Ten football players and a few of their friends squeezed under a small canopy to hide from the hot sun Saturday morning.

They were savoring the limited shade at Marana Middle School and taking a break between football games during the second annual Duel in the Desert football jamboree.

For five hours under the blistering sun, more than 600 middle-schoolers got their chance to play football. Doubling the number of squads from last year, 16 teams played games in the seventh-grade, eighth-grade and lightweight divisions.

In between their three games, the teams scurried for shade and lapped up water to try to stay cool as the temperature rose to triple digits. The players enjoyed seeing their friends on other teams and getting the opportunity to begin the football season.

“It was fun just hanging out with all our friends,” said Bradley Miller, who plays on the offensive line for Marana’s eighth-grade team. “Football is awesome. We were pouring water down our backs, drinking water, taking off our helmets (to stay cool).”

There was no overall winner, but Cross Middle School earned the sportsmanship award determined by the referees. All players on each team were required to participate during the 45-minute scrimmages with a running clock.

Each team was given 10 offensive plays, and the games began at the 35-yard line with no kickoffs and no first downs. Teams played on the main and auxiliary fields at Marana, with two teams playing at one end of each field at the same time. Under umbrellas on the sidelines, their families cheered touchdowns.

“It went pretty well. We did a lot of teamwork,” said Dionte Flores, who plays running back for Flowing Wells’ eighth-grade team. “Our team is altogether, like a big family.”

Running back Stephen Villa, an eighth-grader on Tortolita’s lightweight team, rushed for 50 yards on two carries in a game. His teammate, quarterback Zach Everson, fumbled a snap but picked up the ball and ran for a touchdown in a game against Flowing Wells.

“It was redeeming,” Everson said. “It was fun just to be able to play.”

Tortolita running back Collin Ruffell, a seventh-grader, scored a touchdown on a 35-yard run against Flowing Wells.
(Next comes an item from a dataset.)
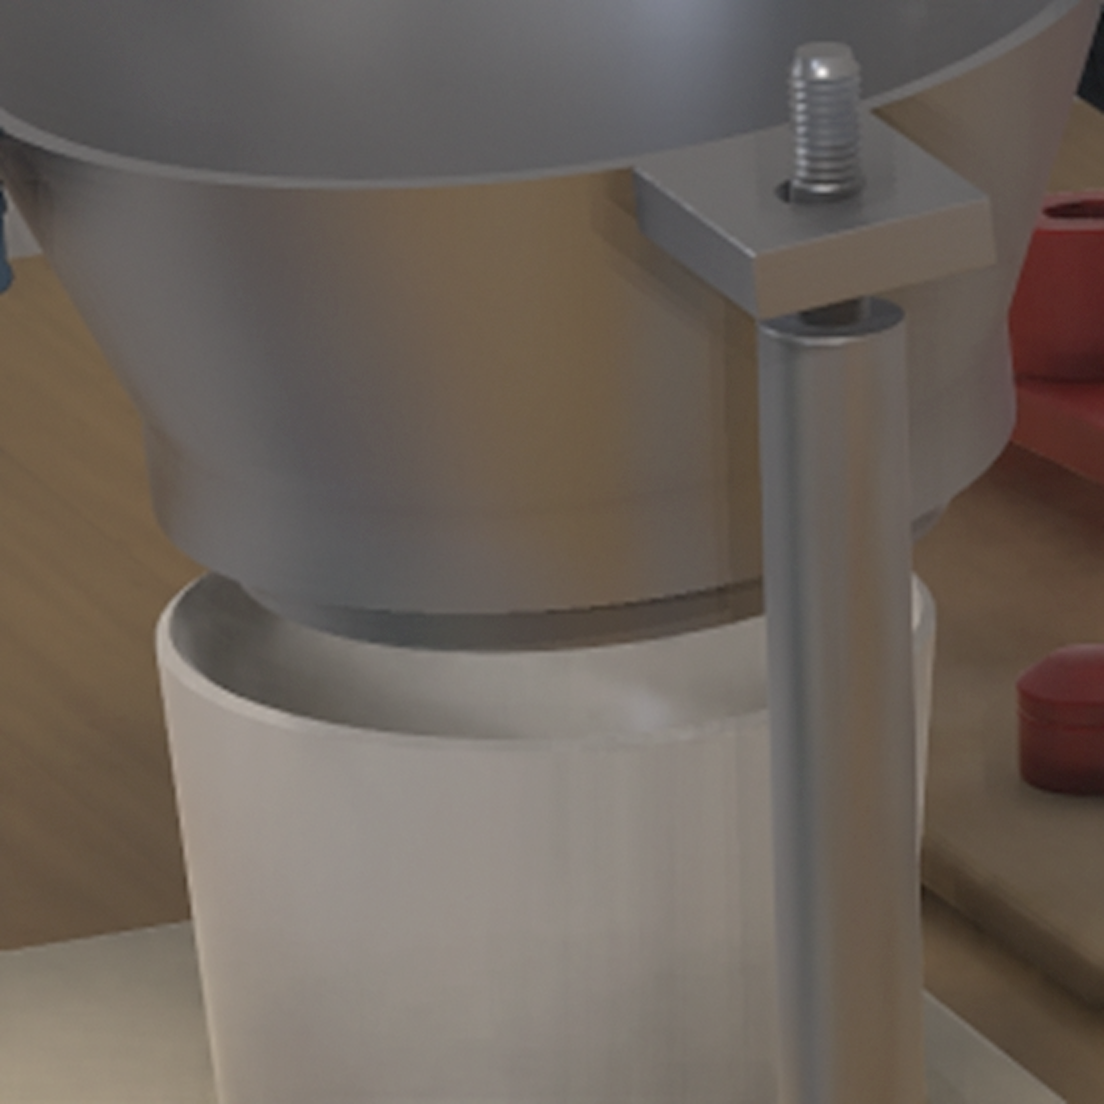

“It’s fun playing, hitting, being on the field,” he said.

The Tortolita lightweight team stayed cool by remaining in the shade behind the big bleachers and drinking from two huge water jugs.

Ten Amphitheater players stretched out on the grass under a blue canopy, eating cheeseburgers and resting before their final game.

“It’s nice seeing friends we haven’t seen in a long time,” eighth-grader Vicente Chiquete said.

“We’re coming together as a team,” eighth-grader Brandon Russell added.

Cross’ eighth-grade team hung out under a small tree before its final game. The players stretched their hamstrings in preparation.

“We’re getting to play football for the first time this year,” said Tristan Peterson, a fullback and tight end.

Including the players, parents and other spectators, more than 1,000 people attended the jamboree that ran from 7 a.m. until past noon.

“There was a huge amount of people out here,” Marana Middle School assistant principal and co-athletic director Josh Bayne said. “It was cool seeing the Northwest League in one spot.

“It gets every player quality stats. Once the season starts, not every player might play. Here, they do. They play in three games in one day.”

Other schools that participated were Coronado, Wilson and La Cima.